Convex polyhedra are well-defined, with several equivalent standard definitions. However, the formal mathematical definition of polyhedra that are not required to be convex has been problematic. Many definitions of “polyhedron” have been given within particular contexts, some more rigorous than others, and there is not universal agreement over which of these to choose. Some of these definitions exclude shapes that have often been counted as polyhedra (such as the self-crossing polyhedra) or include shapes that are often not considered as valid polyhedra (such as solids whose boundaries are not manifolds). As Branko Grünbaum observed,

“The Original Sin in the theory of polyhedra goes back to Euclid, and through Kepler, Poinsot, Cauchy and many others … at each stage … the writers failed to define what are the polyhedra“.

Nevertheless, there is general agreement that a polyhedron is a solid or surface that can be described by its vertices (corner points), edges (line segments connecting certain pairs of vertices), faces (two-dimensional polygons), and that it sometimes can be said to have a particular three-dimensional interior volume. One can distinguish among these different definitions according to whether they describe the polyhedron as a solid, whether they describe it as a surface, or whether they describe it more abstractly based on its incidence geometry.

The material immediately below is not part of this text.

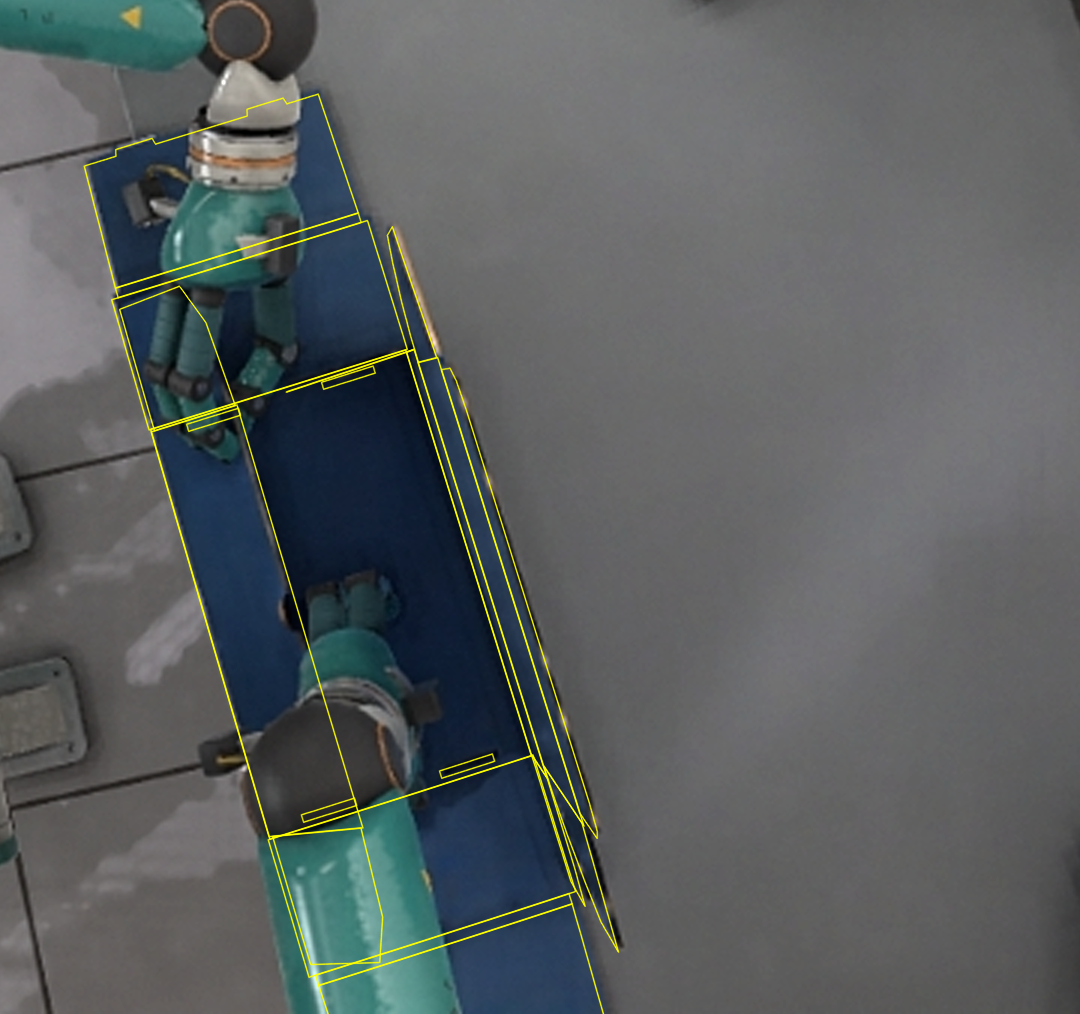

This emphasizes variability!

A polyhedron is a three-dimensional solid object that is made of several flat surfaces (faces). Each face is a polygon, that is, a flat surface consisting of a series of straight edges.

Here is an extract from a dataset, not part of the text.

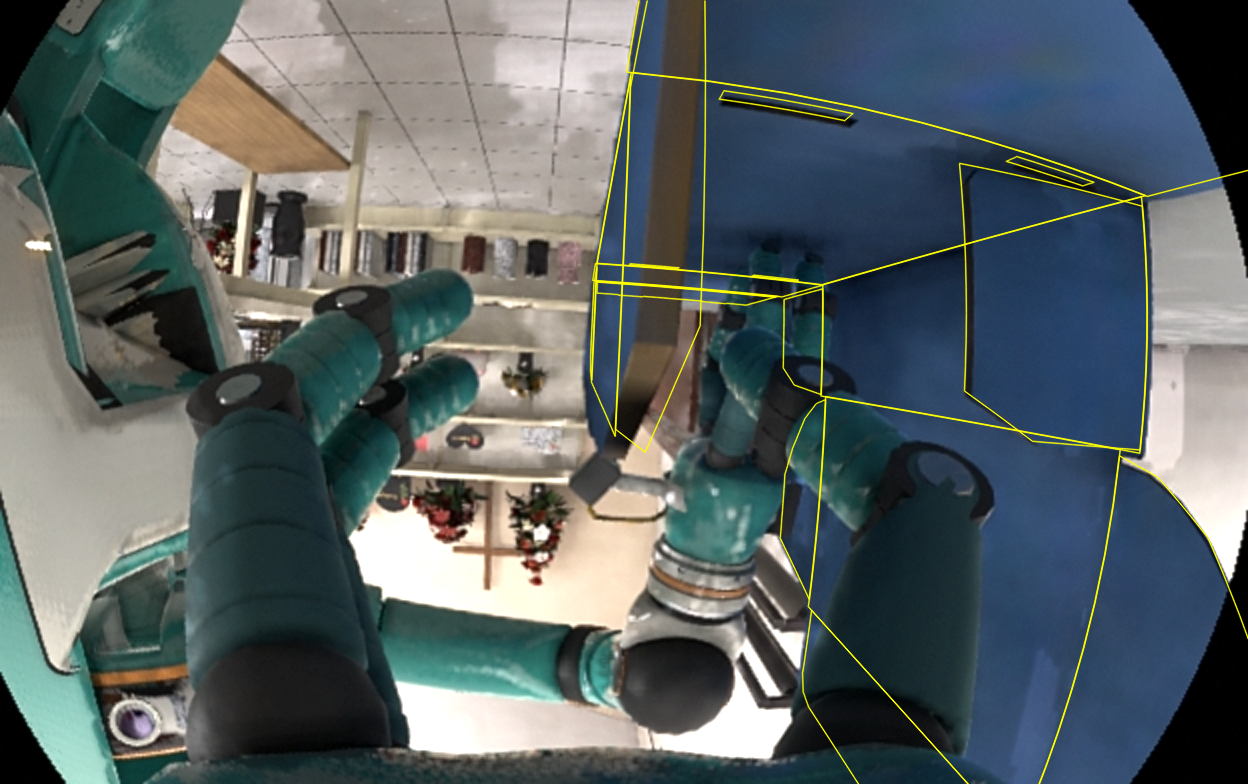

“Solid” suggests that it includes the interior; but it’s possible they are using “solid” in an older sense that essentially means “three-dimensional”, as in “solid geometry”. Saying that it is “made of” its faces sounds more like the surface definition.

Ultimately, we just have to follow the definition used in the textbook or other source we are using, which will be designed to fit the perspective they are taking!